Swedish ice hockey player (born 2004)

Ebba Svensson Träff (born 27 November 2004) is a Swedish ice hockey goaltender for Linköping HC of the Swedish Women's Hockey League (SDHL) and a member of Sweden women's national ice hockey team.

==Playing career==
Svensson Träff began her career with Linköping HC of the SDHL during the 2020–21 season. On 5 January 2024, she signed a three-year contract extension with Linköping.

==International play==
Svensson Träff represented Sweden at the 2020 IIHF U18 Women's World Championship.
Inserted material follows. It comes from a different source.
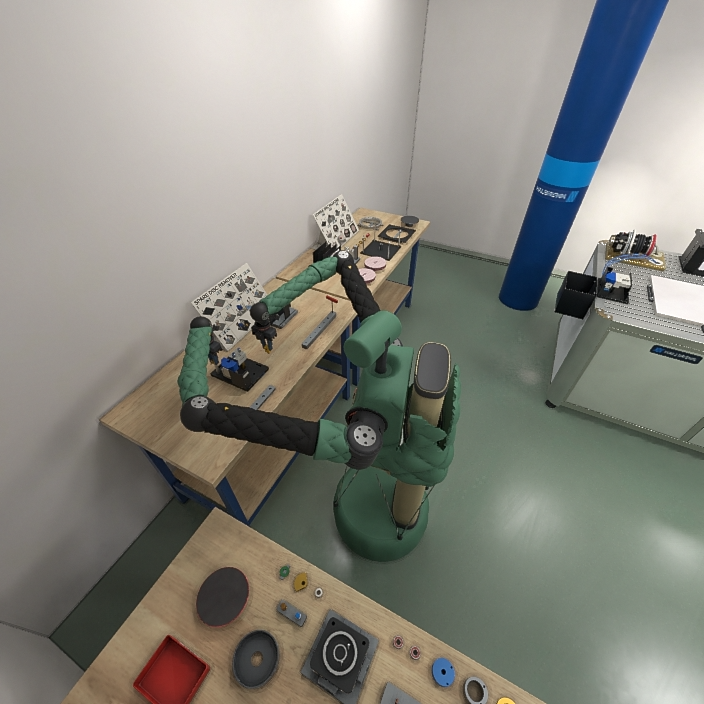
She then represented Sweden at the 2020 Winter Youth Olympics where she posted a 2–1–0 record, with a 1.67 GAA and .907 save percentage and won a silver medal. She again competed at the 2022 IIHF U18 Women's World Championship.
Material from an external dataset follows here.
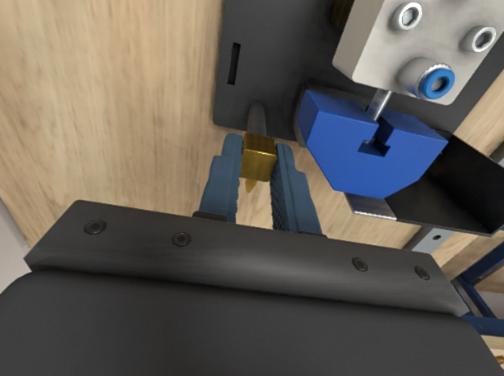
On 25 March 2025, she was named to Sweden's senior national team for the 2025 IIHF Women's World Championship. On 12 January 2026, she was named to Sweden's roster to compete at the 2026 Winter Olympics.

On 5 February 2026, Traff gained the start in Sweden's first game at the Olympics, recording 15 saves, defeating Germany in a 4-1 final. In Group B Preliminary Round, Traff recorded a 3-0 mark. Of note, she logged her first Olympic shutout on 10 February in a 4-0 win versus Japan, preventing them from reaching the quarterfinal round.

In the quarterfinals of the 2026 Olympics, Träff made 28 saves for the shutout as Sweden eliminated Czechia in a 2-0 win.